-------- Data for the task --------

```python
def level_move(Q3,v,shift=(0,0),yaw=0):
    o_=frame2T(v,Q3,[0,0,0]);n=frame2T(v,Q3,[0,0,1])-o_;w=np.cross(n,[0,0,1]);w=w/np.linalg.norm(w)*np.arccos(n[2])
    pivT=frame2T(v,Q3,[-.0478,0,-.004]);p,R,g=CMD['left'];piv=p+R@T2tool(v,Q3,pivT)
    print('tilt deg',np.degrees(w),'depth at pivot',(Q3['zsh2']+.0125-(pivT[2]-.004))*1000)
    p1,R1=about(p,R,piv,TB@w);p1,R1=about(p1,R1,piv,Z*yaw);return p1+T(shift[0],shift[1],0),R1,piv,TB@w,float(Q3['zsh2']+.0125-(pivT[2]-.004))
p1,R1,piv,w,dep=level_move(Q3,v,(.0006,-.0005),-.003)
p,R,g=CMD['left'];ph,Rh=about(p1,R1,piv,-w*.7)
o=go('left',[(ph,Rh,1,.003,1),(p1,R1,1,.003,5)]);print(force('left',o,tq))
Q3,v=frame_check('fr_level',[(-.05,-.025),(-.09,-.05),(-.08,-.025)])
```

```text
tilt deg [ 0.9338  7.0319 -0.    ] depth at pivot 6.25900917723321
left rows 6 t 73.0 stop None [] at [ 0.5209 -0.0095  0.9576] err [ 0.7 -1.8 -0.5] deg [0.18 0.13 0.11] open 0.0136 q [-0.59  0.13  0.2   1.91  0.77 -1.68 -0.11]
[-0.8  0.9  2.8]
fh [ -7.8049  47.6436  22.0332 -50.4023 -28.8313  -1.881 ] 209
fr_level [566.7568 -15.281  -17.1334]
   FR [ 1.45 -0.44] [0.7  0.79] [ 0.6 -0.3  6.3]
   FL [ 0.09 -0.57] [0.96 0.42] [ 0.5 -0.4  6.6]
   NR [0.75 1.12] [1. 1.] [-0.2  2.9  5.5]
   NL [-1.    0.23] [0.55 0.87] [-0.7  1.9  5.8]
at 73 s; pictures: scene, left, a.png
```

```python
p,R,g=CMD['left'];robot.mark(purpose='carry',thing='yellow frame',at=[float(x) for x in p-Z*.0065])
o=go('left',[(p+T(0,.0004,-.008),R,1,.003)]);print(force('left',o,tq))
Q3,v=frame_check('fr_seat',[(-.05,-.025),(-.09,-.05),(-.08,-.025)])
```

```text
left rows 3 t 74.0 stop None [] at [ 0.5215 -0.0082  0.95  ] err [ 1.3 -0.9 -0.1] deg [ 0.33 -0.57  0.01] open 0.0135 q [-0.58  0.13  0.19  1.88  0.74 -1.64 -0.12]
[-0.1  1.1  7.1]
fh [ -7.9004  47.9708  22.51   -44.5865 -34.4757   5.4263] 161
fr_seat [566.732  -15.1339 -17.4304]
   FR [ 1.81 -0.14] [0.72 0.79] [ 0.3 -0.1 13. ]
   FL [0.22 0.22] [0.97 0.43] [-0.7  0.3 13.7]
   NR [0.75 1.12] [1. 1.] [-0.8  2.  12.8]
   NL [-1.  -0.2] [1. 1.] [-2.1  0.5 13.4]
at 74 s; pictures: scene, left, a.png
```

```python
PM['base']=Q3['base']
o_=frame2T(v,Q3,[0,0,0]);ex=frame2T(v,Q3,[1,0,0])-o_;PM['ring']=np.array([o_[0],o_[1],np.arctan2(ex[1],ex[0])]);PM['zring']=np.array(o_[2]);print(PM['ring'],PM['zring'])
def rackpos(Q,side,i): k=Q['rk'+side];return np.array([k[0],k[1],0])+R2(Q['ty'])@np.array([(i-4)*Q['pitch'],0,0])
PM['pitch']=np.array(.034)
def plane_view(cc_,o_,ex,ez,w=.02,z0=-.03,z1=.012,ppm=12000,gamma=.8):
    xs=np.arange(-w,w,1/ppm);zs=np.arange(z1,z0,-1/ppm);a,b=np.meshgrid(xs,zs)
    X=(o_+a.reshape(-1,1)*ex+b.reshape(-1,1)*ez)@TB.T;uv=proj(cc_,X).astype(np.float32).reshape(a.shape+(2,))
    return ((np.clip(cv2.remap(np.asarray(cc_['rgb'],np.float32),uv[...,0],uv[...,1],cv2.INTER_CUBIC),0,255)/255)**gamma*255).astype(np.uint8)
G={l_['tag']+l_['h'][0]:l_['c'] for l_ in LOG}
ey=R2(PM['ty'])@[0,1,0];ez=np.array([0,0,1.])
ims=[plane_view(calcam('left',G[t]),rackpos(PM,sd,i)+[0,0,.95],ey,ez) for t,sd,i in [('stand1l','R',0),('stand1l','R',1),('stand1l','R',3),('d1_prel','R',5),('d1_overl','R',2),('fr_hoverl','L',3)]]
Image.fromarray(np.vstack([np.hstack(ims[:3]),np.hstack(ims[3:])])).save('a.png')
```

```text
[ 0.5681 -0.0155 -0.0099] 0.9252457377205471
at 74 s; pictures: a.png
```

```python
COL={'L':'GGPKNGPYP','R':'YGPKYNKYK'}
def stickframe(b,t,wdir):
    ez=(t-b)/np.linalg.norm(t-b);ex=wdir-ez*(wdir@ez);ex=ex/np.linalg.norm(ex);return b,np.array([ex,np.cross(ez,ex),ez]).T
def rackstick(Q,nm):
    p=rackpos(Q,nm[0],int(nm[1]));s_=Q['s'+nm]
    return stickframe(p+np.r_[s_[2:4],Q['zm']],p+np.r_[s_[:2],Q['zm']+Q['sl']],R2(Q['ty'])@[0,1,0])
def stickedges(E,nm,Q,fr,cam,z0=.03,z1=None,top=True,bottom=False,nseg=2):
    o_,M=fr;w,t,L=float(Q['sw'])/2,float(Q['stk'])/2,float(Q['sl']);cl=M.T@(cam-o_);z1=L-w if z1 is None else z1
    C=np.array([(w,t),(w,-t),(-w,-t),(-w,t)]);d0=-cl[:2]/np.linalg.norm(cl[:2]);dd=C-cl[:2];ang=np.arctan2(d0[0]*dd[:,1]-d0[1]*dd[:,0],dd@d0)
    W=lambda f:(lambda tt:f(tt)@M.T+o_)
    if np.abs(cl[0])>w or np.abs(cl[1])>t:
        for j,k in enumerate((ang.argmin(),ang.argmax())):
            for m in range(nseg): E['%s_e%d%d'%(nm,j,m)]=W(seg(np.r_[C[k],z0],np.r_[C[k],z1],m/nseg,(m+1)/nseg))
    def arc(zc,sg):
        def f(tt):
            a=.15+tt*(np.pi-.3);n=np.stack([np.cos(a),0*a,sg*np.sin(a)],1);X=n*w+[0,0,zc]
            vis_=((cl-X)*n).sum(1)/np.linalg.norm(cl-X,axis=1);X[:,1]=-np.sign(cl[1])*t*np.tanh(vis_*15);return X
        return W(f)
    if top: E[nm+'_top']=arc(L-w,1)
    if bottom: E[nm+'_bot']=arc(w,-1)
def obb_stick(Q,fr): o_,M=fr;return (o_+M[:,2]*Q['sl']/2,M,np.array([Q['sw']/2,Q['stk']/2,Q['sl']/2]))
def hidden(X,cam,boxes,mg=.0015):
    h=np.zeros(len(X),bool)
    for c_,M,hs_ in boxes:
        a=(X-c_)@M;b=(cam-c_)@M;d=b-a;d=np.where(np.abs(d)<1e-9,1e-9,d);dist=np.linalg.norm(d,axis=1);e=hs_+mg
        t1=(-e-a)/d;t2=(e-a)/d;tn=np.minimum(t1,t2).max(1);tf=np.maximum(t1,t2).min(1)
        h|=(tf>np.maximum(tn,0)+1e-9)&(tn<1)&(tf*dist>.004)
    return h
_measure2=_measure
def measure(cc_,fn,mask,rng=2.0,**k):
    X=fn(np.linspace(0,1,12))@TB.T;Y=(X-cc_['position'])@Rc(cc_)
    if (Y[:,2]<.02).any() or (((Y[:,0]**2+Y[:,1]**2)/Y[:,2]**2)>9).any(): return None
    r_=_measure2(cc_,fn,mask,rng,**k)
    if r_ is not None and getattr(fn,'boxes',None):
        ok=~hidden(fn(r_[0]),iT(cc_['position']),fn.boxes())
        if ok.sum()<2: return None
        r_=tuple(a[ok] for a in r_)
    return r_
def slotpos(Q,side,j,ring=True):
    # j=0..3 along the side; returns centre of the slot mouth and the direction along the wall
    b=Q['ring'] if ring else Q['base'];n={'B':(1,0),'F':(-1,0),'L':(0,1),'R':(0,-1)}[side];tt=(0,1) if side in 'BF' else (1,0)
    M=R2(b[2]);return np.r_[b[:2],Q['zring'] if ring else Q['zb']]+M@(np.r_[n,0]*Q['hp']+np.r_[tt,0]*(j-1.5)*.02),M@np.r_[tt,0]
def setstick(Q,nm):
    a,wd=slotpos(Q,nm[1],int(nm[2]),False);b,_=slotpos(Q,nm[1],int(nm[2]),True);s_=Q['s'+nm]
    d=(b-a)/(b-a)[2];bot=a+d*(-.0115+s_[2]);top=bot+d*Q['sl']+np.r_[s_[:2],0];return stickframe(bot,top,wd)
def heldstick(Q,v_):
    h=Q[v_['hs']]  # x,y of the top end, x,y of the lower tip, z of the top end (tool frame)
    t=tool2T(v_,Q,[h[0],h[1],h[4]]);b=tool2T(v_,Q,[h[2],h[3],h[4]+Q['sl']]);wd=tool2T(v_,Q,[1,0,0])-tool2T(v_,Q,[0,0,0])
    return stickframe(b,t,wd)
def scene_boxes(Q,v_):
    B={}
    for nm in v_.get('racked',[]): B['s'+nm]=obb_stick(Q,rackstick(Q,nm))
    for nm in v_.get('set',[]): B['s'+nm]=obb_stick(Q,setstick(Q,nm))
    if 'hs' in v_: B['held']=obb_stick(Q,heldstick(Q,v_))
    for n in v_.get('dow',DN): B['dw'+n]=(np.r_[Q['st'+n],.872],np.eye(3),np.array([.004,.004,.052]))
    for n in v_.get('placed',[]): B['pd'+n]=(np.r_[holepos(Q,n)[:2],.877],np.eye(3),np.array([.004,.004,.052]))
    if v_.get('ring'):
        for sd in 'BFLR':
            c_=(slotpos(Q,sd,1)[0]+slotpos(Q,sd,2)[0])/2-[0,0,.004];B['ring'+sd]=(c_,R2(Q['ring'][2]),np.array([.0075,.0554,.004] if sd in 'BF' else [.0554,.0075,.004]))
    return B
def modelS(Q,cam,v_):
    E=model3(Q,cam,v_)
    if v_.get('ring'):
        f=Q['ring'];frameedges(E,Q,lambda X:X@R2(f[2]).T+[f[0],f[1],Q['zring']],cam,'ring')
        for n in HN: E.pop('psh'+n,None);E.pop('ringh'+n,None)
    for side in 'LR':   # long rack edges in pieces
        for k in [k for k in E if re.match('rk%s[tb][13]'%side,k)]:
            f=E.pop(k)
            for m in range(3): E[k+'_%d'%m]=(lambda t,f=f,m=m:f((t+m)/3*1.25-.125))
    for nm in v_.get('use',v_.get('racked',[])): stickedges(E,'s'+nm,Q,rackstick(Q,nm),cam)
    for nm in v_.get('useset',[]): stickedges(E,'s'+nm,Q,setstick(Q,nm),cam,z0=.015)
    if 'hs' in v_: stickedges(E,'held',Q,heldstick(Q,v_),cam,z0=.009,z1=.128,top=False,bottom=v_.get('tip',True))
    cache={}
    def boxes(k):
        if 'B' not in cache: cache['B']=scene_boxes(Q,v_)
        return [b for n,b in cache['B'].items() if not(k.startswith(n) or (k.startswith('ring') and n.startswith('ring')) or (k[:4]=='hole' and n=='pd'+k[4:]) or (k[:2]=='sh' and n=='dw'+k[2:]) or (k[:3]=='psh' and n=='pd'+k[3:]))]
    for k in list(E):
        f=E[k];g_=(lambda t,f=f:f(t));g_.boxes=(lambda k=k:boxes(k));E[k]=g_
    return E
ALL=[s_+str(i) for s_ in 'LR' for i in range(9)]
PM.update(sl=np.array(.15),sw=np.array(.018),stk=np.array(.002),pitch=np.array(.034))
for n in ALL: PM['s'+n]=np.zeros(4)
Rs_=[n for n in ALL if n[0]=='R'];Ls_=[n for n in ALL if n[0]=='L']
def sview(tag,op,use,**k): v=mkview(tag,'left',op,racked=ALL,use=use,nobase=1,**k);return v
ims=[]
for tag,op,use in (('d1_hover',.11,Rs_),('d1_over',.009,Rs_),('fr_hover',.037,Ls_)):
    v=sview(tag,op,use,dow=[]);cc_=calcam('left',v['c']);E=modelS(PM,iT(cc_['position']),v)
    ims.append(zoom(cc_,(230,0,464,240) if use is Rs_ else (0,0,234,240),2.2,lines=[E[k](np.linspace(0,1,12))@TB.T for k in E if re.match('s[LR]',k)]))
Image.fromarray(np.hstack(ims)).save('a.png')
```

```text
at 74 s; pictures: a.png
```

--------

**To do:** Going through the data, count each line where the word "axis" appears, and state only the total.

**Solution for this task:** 2